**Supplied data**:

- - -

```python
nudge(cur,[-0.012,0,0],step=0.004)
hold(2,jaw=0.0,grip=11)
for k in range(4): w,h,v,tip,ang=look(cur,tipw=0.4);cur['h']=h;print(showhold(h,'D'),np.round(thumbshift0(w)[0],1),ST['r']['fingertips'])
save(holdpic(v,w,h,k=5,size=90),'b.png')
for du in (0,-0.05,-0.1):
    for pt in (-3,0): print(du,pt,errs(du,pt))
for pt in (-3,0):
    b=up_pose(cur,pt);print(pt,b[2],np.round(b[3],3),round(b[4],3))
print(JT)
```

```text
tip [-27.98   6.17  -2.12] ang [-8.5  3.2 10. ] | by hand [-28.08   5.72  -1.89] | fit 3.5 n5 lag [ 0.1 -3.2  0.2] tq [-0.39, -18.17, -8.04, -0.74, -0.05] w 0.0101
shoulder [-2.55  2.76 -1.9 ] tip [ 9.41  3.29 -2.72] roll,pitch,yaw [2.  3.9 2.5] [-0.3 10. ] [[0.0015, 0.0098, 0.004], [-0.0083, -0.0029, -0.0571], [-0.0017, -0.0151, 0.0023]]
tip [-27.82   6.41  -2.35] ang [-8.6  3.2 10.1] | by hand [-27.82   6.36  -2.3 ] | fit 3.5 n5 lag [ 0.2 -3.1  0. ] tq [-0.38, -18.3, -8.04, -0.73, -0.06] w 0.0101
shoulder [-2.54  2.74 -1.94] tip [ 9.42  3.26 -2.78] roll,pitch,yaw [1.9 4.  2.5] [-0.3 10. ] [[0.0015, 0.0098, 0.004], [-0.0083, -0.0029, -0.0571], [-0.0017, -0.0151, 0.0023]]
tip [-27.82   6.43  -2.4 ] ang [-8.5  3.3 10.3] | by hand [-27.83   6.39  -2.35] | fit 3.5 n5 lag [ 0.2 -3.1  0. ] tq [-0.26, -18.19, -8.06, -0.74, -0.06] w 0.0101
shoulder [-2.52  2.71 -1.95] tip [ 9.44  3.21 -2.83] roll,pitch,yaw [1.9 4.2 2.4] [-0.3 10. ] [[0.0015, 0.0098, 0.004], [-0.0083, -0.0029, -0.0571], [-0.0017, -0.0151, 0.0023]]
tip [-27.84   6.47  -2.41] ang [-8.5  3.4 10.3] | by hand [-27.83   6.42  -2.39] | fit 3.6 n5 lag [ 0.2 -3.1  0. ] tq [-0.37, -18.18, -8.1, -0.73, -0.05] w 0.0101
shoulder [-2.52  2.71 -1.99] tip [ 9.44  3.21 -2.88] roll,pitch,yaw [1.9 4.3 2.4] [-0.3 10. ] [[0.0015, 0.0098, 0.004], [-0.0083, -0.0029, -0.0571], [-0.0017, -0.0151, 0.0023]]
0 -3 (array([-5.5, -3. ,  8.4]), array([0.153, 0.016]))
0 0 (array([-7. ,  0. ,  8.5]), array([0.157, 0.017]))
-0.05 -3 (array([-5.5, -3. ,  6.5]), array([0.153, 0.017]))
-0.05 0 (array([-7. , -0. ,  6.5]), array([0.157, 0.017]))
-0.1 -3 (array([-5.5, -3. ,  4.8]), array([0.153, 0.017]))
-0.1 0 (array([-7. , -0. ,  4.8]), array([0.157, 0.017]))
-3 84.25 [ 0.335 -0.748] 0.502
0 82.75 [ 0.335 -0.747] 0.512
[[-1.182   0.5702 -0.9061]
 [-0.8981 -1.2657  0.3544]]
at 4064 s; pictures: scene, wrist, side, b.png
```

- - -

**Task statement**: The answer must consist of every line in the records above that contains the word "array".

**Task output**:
0 -3 (array([-5.5, -3. ,  8.4]), array([0.153, 0.016]))
0 0 (array([-7. ,  0. ,  8.5]), array([0.157, 0.017]))
-0.05 -3 (array([-5.5, -3. ,  6.5]), array([0.153, 0.017]))
-0.05 0 (array([-7. , -0. ,  6.5]), array([0.157, 0.017]))
-0.1 -3 (array([-5.5, -3. ,  4.8]), array([0.153, 0.017]))
-0.1 0 (array([-7. , -0. ,  4.8]), array([0.157, 0.017]))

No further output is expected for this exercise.